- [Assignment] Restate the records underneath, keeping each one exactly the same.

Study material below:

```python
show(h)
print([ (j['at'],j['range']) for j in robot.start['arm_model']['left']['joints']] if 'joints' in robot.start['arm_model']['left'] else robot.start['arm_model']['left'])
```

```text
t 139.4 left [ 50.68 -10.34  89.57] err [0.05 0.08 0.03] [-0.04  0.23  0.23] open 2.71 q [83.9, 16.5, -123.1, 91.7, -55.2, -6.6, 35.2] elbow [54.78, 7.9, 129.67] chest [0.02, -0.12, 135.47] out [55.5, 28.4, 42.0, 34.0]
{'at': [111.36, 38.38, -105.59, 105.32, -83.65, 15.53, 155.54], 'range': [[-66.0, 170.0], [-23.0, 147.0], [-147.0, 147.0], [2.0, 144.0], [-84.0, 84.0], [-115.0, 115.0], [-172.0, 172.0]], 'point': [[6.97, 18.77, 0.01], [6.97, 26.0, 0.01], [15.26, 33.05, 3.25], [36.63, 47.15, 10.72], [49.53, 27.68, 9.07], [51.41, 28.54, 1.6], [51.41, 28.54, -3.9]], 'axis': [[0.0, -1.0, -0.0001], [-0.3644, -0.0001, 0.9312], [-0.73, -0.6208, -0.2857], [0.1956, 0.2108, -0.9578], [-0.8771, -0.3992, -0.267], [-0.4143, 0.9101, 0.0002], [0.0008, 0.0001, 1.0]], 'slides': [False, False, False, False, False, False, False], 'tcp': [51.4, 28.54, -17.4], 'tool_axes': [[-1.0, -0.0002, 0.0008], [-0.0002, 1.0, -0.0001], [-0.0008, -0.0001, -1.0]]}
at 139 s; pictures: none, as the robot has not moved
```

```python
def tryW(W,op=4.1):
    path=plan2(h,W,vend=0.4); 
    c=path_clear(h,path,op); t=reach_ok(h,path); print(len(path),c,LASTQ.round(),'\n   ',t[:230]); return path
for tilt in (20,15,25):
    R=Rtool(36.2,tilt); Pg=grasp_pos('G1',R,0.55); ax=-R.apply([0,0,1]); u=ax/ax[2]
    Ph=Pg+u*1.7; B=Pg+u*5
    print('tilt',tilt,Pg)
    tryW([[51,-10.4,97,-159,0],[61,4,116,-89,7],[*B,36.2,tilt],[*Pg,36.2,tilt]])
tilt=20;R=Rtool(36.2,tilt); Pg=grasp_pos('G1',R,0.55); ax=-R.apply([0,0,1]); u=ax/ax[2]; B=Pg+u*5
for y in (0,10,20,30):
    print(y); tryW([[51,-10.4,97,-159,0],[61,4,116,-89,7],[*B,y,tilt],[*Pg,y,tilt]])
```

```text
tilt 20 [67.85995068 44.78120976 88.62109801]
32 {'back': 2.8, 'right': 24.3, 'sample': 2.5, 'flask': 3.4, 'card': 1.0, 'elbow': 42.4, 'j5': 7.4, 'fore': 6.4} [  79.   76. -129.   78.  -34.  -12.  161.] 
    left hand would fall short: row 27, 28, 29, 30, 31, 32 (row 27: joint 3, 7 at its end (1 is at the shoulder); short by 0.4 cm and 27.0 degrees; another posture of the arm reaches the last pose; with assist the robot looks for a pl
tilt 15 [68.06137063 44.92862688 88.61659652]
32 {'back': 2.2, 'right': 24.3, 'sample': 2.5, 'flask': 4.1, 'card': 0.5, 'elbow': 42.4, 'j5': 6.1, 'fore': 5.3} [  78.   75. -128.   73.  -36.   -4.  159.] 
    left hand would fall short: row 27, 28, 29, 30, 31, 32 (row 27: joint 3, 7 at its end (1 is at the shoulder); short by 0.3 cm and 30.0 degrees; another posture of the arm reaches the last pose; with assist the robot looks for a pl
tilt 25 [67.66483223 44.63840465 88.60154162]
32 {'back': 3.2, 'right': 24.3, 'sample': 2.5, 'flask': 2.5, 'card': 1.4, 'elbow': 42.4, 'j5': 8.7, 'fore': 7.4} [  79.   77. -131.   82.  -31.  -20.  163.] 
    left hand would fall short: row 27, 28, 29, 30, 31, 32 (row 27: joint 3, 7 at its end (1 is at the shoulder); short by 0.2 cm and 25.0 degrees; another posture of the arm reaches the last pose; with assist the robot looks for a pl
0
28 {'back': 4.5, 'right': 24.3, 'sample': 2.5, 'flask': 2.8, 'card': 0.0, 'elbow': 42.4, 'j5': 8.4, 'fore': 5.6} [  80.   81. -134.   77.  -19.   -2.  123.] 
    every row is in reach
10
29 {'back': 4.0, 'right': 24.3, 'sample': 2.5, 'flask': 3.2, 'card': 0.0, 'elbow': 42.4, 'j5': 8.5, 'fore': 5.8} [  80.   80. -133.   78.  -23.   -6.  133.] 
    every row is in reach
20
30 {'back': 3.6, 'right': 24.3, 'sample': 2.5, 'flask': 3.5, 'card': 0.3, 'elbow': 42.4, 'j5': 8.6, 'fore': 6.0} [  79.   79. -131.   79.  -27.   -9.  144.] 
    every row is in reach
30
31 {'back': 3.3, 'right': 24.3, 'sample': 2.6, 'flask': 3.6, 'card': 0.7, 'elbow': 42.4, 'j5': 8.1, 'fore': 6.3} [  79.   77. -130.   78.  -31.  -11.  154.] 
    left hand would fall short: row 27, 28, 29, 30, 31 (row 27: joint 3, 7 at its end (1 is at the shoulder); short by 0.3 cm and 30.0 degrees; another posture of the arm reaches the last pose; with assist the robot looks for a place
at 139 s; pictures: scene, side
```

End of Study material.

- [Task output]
```python
show(h)
print([ (j['at'],j['range']) for j in robot.start['arm_model']['left']['joints']] if 'joints' in robot.start['arm_model']['left'] else robot.start['arm_model']['left'])
```

```text
t 139.4 left [ 50.68 -10.34  89.57] err [0.05 0.08 0.03] [-0.04  0.23  0.23] open 2.71 q [83.9, 16.5, -123.1, 91.7, -55.2, -6.6, 35.2] elbow [54.78, 7.9, 129.67] chest [0.02, -0.12, 135.47] out [55.5, 28.4, 42.0, 34.0]
{'at': [111.36, 38.38, -105.59, 105.32, -83.65, 15.53, 155.54], 'range': [[-66.0, 170.0], [-23.0, 147.0], [-147.0, 147.0], [2.0, 144.0], [-84.0, 84.0], [-115.0, 115.0], [-172.0, 172.0]], 'point': [[6.97, 18.77, 0.01], [6.97, 26.0, 0.01], [15.26, 33.05, 3.25], [36.63, 47.15, 10.72], [49.53, 27.68, 9.07], [51.41, 28.54, 1.6], [51.41, 28.54, -3.9]], 'axis': [[0.0, -1.0, -0.0001], [-0.3644, -0.0001, 0.9312], [-0.73, -0.6208, -0.2857], [0.1956, 0.2108, -0.9578], [-0.8771, -0.3992, -0.267], [-0.4143, 0.9101, 0.0002], [0.0008, 0.0001, 1.0]], 'slides': [False, False, False, False, False, False, False], 'tcp': [51.4, 28.54, -17.4], 'tool_axes': [[-1.0, -0.0002, 0.0008], [-0.0002, 1.0, -0.0001], [-0.0008, -0.0001, -1.0]]}
at 139 s; pictures: none, as the robot has not moved
```

```python
def tryW(W,op=4.1):
    path=plan2(h,W,vend=0.4); 
    c=path_clear(h,path,op); t=reach_ok(h,path); print(len(path),c,LASTQ.round(),'\n   ',t[:230]); return path
for tilt in (20,15,25):
    R=Rtool(36.2,tilt); Pg=grasp_pos('G1',R,0.55); ax=-R.apply([0,0,1]); u=ax/ax[2]
    Ph=Pg+u*1.7; B=Pg+u*5
    print('tilt',tilt,Pg)
    tryW([[51,-10.4,97,-159,0],[61,4,116,-89,7],[*B,36.2,tilt],[*Pg,36.2,tilt]])
tilt=20;R=Rtool(36.2,tilt); Pg=grasp_pos('G1',R,0.55); ax=-R.apply([0,0,1]); u=ax/ax[2]; B=Pg+u*5
for y in (0,10,20,30):
    print(y); tryW([[51,-10.4,97,-159,0],[61,4,116,-89,7],[*B,y,tilt],[*Pg,y,tilt]])
```

```text
tilt 20 [67.85995068 44.78120976 88.62109801]
32 {'back': 2.8, 'right': 24.3, 'sample': 2.5, 'flask': 3.4, 'card': 1.0, 'elbow': 42.4, 'j5': 7.4, 'fore': 6.4} [  79.   76. -129.   78.  -34.  -12.  161.] 
    left hand would fall short: row 27, 28, 29, 30, 31, 32 (row 27: joint 3, 7 at its end (1 is at the shoulder); short by 0.4 cm and 27.0 degrees; another posture of the arm reaches the last pose; with assist the robot looks for a pl
tilt 15 [68.06137063 44.92862688 88.61659652]
32 {'back': 2.2, 'right': 24.3, 'sample': 2.5, 'flask': 4.1, 'card': 0.5, 'elbow': 42.4, 'j5': 6.1, 'fore': 5.3} [  78.   75. -128.   73.  -36.   -4.  159.] 
    left hand would fall short: row 27, 28, 29, 30, 31, 32 (row 27: joint 3, 7 at its end (1 is at the shoulder); short by 0.3 cm and 30.0 degrees; another posture of the arm reaches the last pose; with assist the robot looks for a pl
tilt 25 [67.66483223 44.63840465 88.60154162]
32 {'back': 3.2, 'right': 24.3, 'sample': 2.5, 'flask': 2.5, 'card': 1.4, 'elbow': 42.4, 'j5': 8.7, 'fore': 7.4} [  79.   77. -131.   82.  -31.  -20.  163.] 
    left hand would fall short: row 27, 28, 29, 30, 31, 32 (row 27: joint 3, 7 at its end (1 is at the shoulder); short by 0.2 cm and 25.0 degrees; another posture of the arm reaches the last pose; with assist the robot looks for a pl
0
28 {'back': 4.5, 'right': 24.3, 'sample': 2.5, 'flask': 2.8, 'card': 0.0, 'elbow': 42.4, 'j5': 8.4, 'fore': 5.6} [  80.   81. -134.   77.  -19.   -2.  123.] 
    every row is in reach
10
29 {'back': 4.0, 'right': 24.3, 'sample': 2.5, 'flask': 3.2, 'card': 0.0, 'elbow': 42.4, 'j5': 8.5, 'fore': 5.8} [  80.   80. -133.   78.  -23.   -6.  133.] 
    every row is in reach
20
30 {'back': 3.6, 'right': 24.3, 'sample': 2.5, 'flask': 3.5, 'card': 0.3, 'elbow': 42.4, 'j5': 8.6, 'fore': 6.0} [  79.   79. -131.   79.  -27.   -9.  144.] 
    every row is in reach
30
31 {'back': 3.3, 'right': 24.3, 'sample': 2.6, 'flask': 3.6, 'card': 0.7, 'elbow': 42.4, 'j5': 8.1, 'fore': 6.3} [  79.   77. -130.   78.  -31.  -11.  154.] 
    left hand would fall short: row 27, 28, 29, 30, 31 (row 27: joint 3, 7 at its end (1 is at the shoulder); short by 0.3 cm and 30.0 degrees; another posture of the arm reaches the last pose; with assist the robot looks for a place
at 139 s; pictures: scene, side
```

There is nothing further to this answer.